The main goal of a technical writer is to convey an idea in a terse and concise way. A good technical writer need not be a Masters in English or Communications. All a technical writer needs is a clear understanding of the software/product/application and basic grammatical knowledge. We are here to make your technical writing job easier by presenting the 10 Commandments for Technical Writers.

1. Understand your Goal

Before you start writing, try to understand the goal of the technical document you are planning to write. Ask yourself “What you will write” and “Why are you writing it?” When you get the answer, start making the outline of the technical document.

2. Know your reader

The main purpose of a technical document is to serve its reader. So, it is very important to identify your reader. Remember that your reader is someone does not know about your product/application and this is the reason he/she is reading the document. Concentrate on the key ideas that the reader will look for in the document. Plan it accordingly.

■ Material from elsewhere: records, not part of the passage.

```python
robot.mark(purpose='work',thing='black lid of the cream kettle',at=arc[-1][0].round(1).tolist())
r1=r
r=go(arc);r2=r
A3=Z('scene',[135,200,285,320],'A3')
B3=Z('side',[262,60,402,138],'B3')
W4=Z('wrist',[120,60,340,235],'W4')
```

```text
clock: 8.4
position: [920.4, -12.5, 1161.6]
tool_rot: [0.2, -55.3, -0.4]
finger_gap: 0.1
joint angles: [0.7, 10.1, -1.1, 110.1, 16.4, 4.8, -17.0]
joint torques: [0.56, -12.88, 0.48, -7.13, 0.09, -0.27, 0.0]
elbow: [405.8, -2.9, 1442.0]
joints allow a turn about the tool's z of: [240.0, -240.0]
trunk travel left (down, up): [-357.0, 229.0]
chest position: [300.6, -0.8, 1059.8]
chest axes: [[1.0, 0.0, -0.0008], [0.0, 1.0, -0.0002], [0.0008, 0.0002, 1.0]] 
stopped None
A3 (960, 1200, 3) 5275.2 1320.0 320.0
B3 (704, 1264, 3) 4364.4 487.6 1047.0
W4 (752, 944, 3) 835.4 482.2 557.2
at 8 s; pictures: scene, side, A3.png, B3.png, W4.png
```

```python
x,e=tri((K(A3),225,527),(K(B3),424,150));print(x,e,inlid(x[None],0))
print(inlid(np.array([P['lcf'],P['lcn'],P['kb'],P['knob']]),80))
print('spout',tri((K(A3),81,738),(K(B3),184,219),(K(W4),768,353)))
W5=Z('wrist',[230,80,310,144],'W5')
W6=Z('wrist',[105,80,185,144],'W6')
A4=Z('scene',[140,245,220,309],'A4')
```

3. Plan the flow of Information

Once you have planned the structure of the document, think about the flow. Decide which sections the document should contain and write a little outline of each section as well as its subsections. Plan it in such a way that your reader move from familiar information to new information. Moreover, never write the document in first person, use third person while narrating. Make your writing to the point. Delete anything that does not support your point.

4. Use a template

A good technical writing is done on a template. A template contains paragraph styles, layout for every page element such as headers, footers, headings, tables, paragraphs, steps, notes, precautionary messages, etc. It also contains every book element like front cover, title page, TOC, chapters, glossary, back cover, etc. Apart from all these, a document written on a template is easy for the reader to read and to edit it in future.

Templates are reusable. Design it once and use it when required. This will save time and money.

5. Add a nomenclature section

Always add a nomenclature section in the beginning of the document and use the said naming conventions consistently. It is always better to name a concept based on what it does. Apply this for the file-naming convention too. Always name figures or diagrams and give a good caption. This may contain multiple sentences which provide context and explanation. Moreover, do not use different terms for the same concept. You can use synonyms to distinguish concepts that are unrelated.

6. Use Tables, TOC, Glossary, x-refs and caption numbers

A good technical writer always summarize procedures in a table. Name the table and give a description for it. Include a glossary as the technical terms may confuse the reader. A glossary is useful in this case.

Make it a habit to create table of contents (TOC), cross-references (x-refs), and caption numbers electronically rather than typing them. Number all the equations in the document, even if there is only one equation in the document.

7. Be consistent

Always be consistent; be it in style, selection of words (British or American), numbering system, naming of concepts etc. Make it a point to refer each significant character (algorithm, concept, language) using the same word everywhere. Give a significant new character a proper name. Moreover, stick to one tense as it brings clarity and allows the reader to skim along.

8. Follow basic grammar rules

Put the concepts and all important terms in subjects. Then join each subject to a verb that expresses a significant action. Always prefer singular to plural number. To distinguish one-to-one relationships from n-to-m relationships, refer to each item in the singular.

Do not use passive voice. Use past tense when describing an experiment or some other action that occurred in the past.

9. Avoid acronyms and abbreviations

In technical writing, avoid acronyms and abbreviations. If you are using them, clarify the acronyms and abbreviations the very first time these are used.

10. Proofread

Do not forget to proofread the document you just created. You can ask one of the team members to read it aloud for you. Rewrite words/ phrases/sentences that you find confusing. Look at the style and the structure from the user’s point of view. Do a double spell-check, replace contractions and look for punctuation errors. Do not use jargon and colloquial English.